Al igual que su Señor, con la persecución, la Iglesia ha mostrado siempre esa formidable potencia que sólo puede venir de Dios. Esa fuerza -como afirma san Pablo, igualmente desde la propia experiencia- se manifiesta en la debilidad. Los males realmente dañinos, a la Iglesia nunca le han venido de fuera. Nunca ha crecido y se ha fortalecido tanto como en tiempos de persecución. Los peores males siempre le han venido de dentro. Quien se ha descristianizado no es el mundo. El mundo siempre ha sido mundo. Es dentro de la Iglesia donde se produce la descristianización. Así lo decía Bernanos, en la conferencia Revolución y libertad, dada en La Sorbona, de París, en 1947, y recogida en el libro La libertad, ¿para qué?: El hombre de Europa no es el hombre materialista, es el hombre desespiritualizado, es un cristiano corrompido.
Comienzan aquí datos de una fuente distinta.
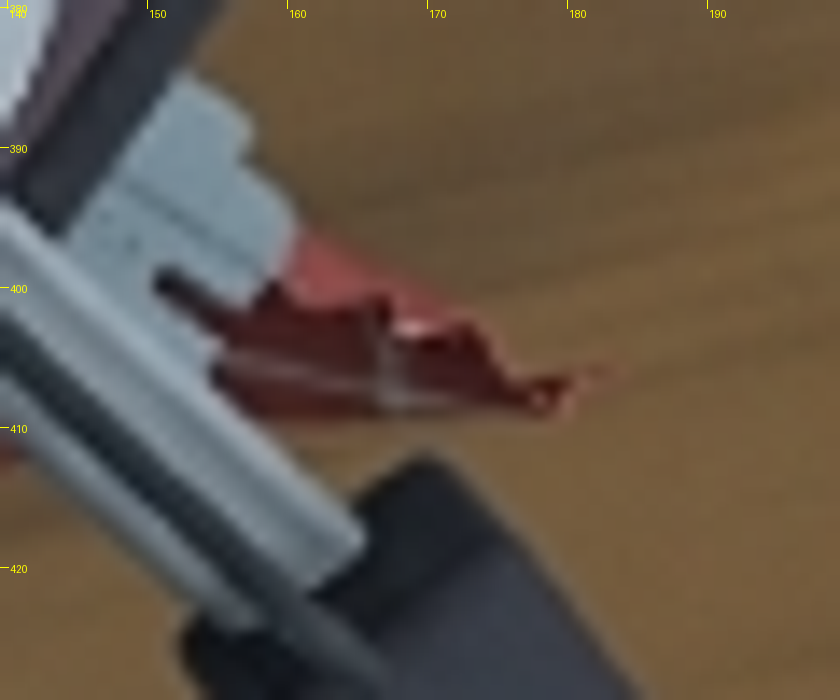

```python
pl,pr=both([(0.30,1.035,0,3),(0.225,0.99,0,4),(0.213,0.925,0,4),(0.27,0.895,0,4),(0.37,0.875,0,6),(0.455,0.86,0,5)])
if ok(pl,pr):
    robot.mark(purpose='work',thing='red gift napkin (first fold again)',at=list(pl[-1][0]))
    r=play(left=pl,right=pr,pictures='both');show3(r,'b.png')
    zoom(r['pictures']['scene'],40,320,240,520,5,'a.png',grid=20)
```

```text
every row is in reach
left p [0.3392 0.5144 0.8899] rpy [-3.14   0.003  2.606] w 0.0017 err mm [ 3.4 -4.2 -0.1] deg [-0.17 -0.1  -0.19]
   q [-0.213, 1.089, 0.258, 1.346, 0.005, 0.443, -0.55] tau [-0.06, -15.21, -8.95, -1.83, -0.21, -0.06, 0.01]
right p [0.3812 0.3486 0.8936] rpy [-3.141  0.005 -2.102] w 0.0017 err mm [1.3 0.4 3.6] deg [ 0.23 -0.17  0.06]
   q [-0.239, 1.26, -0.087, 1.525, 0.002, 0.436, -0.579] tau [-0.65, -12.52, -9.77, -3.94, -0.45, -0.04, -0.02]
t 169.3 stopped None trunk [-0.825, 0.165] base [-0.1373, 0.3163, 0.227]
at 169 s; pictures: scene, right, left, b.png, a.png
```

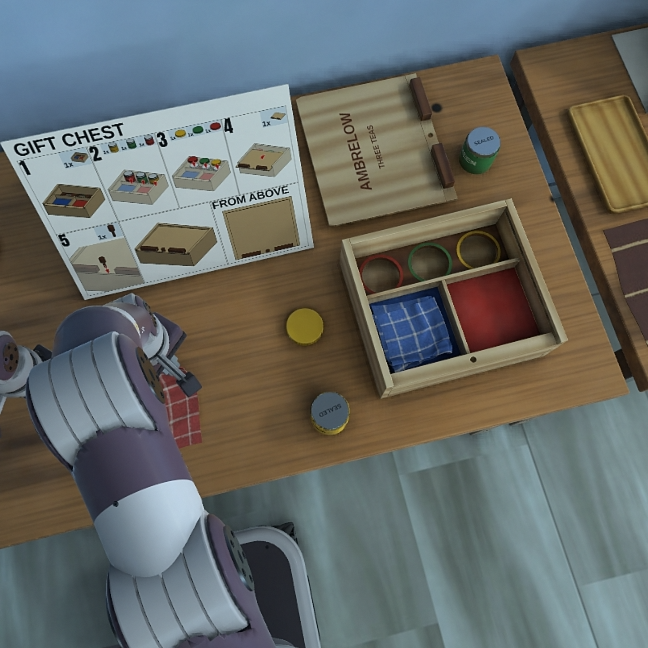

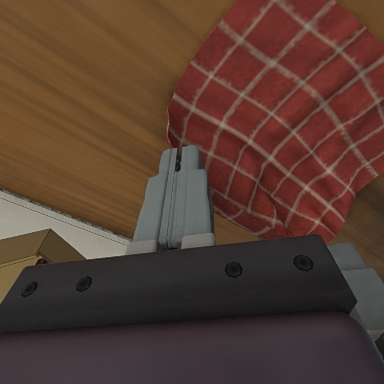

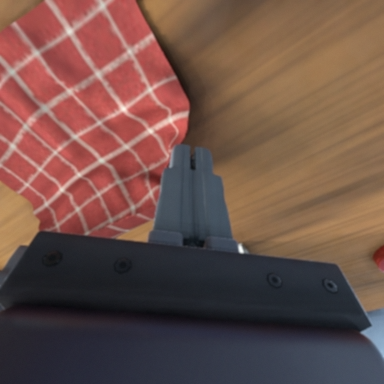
Años atrás, en Los grandes cementerios bajo la luna, ya había puesto en labios del ateo de ficción, a quien dejaron predicar en la fiesta de santa Teresa de Lisieux, esta contundente sentencia: Vosotros sois la sal de la tierra. Si el mundo se vuelve insípido, ¿a quién queréis que eche las culpas?.
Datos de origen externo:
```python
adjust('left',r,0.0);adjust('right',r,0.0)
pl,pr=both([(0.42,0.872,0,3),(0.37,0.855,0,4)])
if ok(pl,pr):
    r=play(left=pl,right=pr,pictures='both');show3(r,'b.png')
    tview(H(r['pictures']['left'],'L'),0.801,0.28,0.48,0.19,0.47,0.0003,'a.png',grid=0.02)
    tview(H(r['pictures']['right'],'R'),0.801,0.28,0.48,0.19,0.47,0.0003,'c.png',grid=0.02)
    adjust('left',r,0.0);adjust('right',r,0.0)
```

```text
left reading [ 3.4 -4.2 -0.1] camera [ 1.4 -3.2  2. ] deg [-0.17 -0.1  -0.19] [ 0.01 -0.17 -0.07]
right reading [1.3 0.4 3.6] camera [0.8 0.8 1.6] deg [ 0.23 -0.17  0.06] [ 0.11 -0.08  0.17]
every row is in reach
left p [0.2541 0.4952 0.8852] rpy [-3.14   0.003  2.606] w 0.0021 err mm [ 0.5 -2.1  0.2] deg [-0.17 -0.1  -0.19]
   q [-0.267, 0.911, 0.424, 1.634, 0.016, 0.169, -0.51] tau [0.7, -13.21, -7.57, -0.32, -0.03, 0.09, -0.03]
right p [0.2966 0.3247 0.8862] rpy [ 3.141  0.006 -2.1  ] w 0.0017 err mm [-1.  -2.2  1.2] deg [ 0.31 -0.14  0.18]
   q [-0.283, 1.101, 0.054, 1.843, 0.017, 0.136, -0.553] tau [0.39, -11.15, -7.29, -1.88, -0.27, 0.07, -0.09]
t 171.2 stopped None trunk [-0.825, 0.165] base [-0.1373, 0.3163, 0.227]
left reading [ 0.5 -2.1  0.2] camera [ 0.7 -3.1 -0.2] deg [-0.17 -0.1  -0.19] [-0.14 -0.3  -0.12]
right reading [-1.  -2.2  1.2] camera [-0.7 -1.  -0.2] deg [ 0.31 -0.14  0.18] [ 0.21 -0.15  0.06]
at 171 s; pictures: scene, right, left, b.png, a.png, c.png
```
En el último Via Crucis del pontificado de Juan Pablo II en el Coliseo romano, el cardenal Ratzinger, pocos días antes de su elección como Benedicto XVI, oraba así al Señor: Frecuentemente tu Iglesia nos parece una barca a punto de hundirse, que hace aguas por todas partes. Y también en tu campo vemos más cizaña que trigo. Nos abruman su atuendo y su rostro tan sucios. Pero los empañamos nosotros mismos. Nosotros, quienes te traicionamos. Era la novena estación, y comenzaba así sus palabras: ¿Qué puede decirnos la tercera caída de Jesús bajo el peso de la cruz? Quizás nos hace pensar en la caída de los hombres, en que muchos se alejan de Cristo, en la tendencia a un secularismo sin Dios. Pero, ¿no deberíamos pensar también en lo que debe sufrir Cristo en su propia Iglesia?… ¡Cuánta suciedad en la Iglesia y entre los que, por su sacerdocio, deberían estar completamente entregados a Él! ¡Cuánta soberbia, cuánta autosuficiencia!.
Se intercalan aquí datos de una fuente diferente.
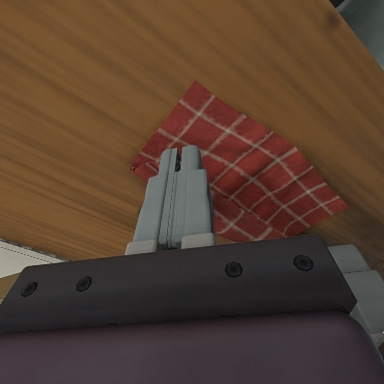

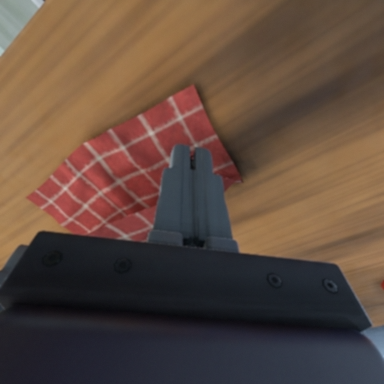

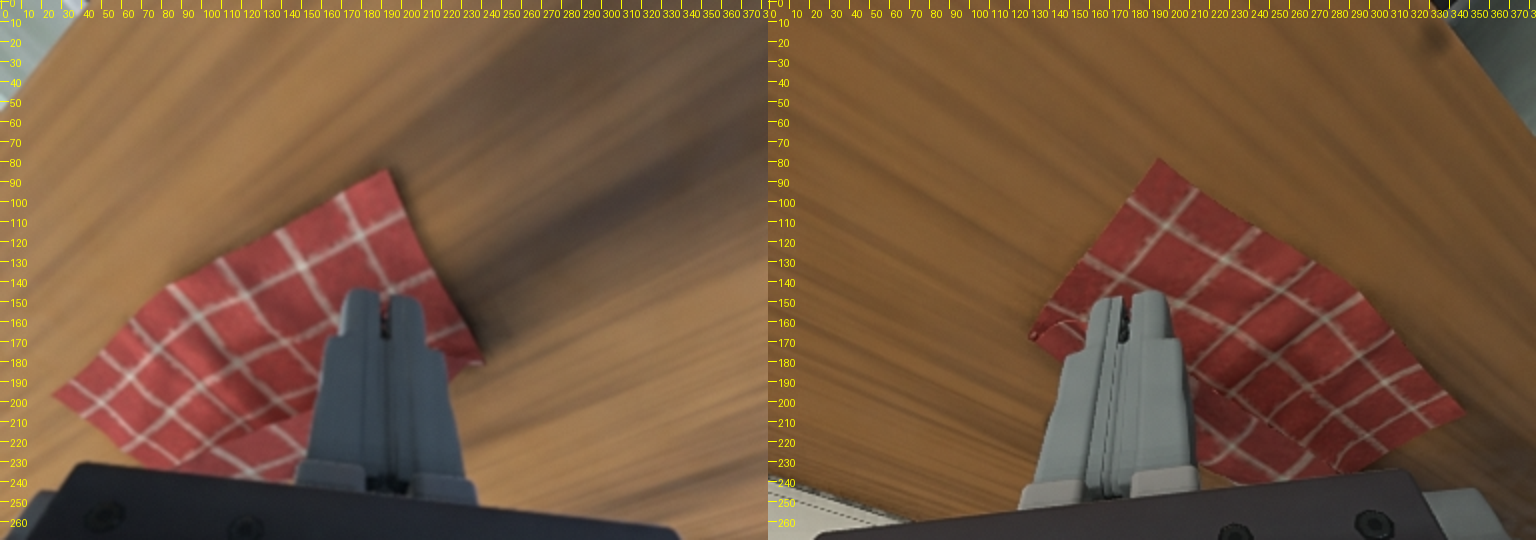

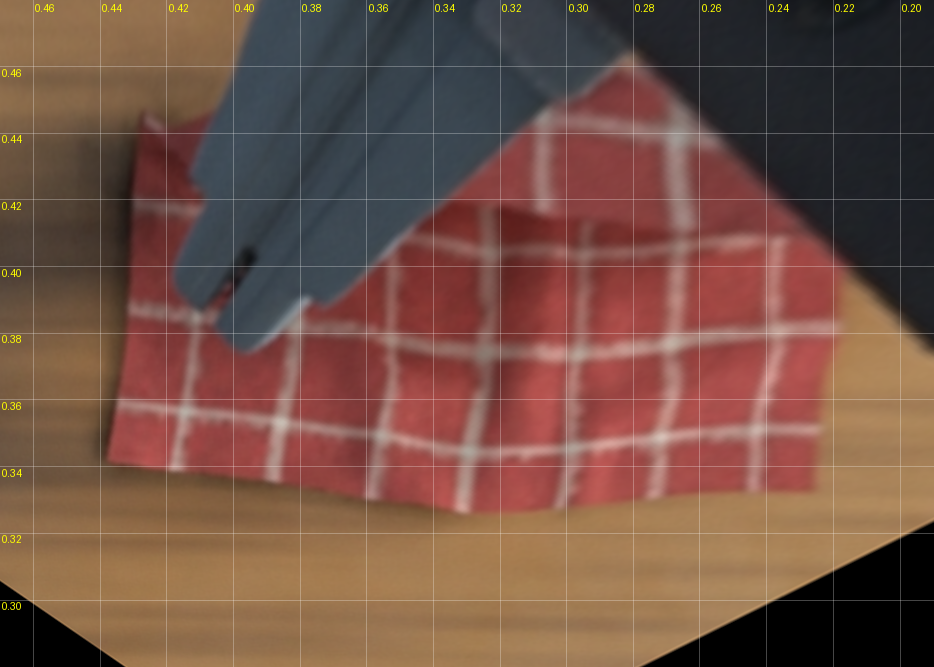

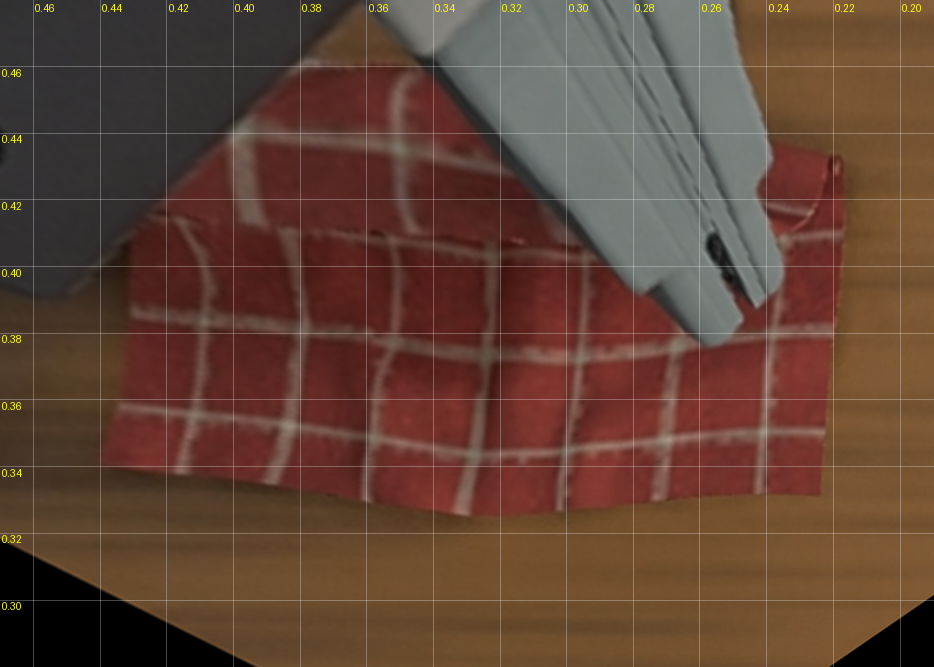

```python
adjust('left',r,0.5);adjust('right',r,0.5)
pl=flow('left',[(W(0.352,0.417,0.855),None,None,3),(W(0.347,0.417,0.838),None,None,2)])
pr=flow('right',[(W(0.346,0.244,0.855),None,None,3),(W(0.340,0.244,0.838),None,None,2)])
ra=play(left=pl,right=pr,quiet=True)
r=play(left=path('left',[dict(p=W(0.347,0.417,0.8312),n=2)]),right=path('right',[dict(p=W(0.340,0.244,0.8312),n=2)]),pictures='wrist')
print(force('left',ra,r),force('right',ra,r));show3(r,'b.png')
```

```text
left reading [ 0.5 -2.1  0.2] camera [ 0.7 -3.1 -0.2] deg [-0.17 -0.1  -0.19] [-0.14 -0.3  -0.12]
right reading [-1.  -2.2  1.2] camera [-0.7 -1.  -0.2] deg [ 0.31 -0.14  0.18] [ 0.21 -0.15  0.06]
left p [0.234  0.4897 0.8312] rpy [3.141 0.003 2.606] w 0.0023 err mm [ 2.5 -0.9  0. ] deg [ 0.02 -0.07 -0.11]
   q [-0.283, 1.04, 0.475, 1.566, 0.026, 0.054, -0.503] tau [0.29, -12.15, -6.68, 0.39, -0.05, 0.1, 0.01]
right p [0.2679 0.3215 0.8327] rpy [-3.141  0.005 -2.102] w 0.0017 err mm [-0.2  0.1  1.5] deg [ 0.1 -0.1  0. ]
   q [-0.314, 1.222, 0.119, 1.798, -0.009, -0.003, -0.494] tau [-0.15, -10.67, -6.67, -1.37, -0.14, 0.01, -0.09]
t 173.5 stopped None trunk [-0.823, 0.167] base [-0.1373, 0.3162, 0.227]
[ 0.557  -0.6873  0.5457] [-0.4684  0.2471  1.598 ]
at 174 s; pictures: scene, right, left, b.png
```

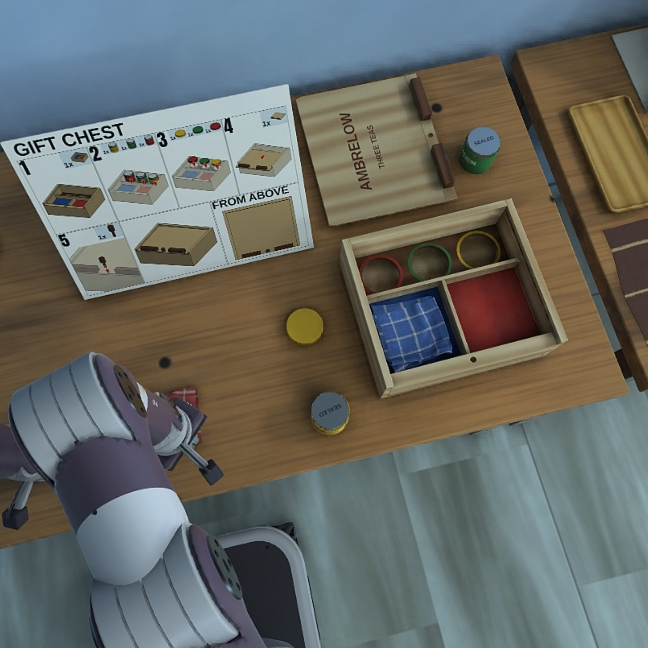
¡Pero el poder de Dios es más grande y más fuerte! Satanás -continuaba el entonces cardenal Ratzinger- se alegra, porque espera que ya nunca podremos levantarnos. Pero Tú, Señor, te levantarás. Tú te has reincorporado, has resucitado y puedes levantarnos. Ahí, y no en la ausencia de persecuciones, está la esperanza de la Iglesia, y de la entera Humanidad, la gran esperanza que con tanta belleza proclama, ya como sucesor de Pedro, en su encíclica Spe salvi. El Coliseo ponía delante de los ojos el testimonio de los mártires. Ellos, decía Ratzinger, siempre han sido un ejemplo claro para todos de cómo resistir. Lo avalaba con los hechos: Precisamente en los sistemas totalitarios es donde la Iglesia ha demostrado que no se deja conformar a una sola concepción del mundo, y se establece como polo contrario y como comunidad universal, como una fuerza contraria a la opresión. En el siglo XX se ha demostrado, de forma hasta ahora desconocida, que precisamente esa comunidad, que es la Iglesia, crea una fuerza antagónica frente a cualquier mecanismo opresor y frente al uniformismo político y económico universal; más aún, da libertad a los hombres y es para ellos una última barrera contra la opresión.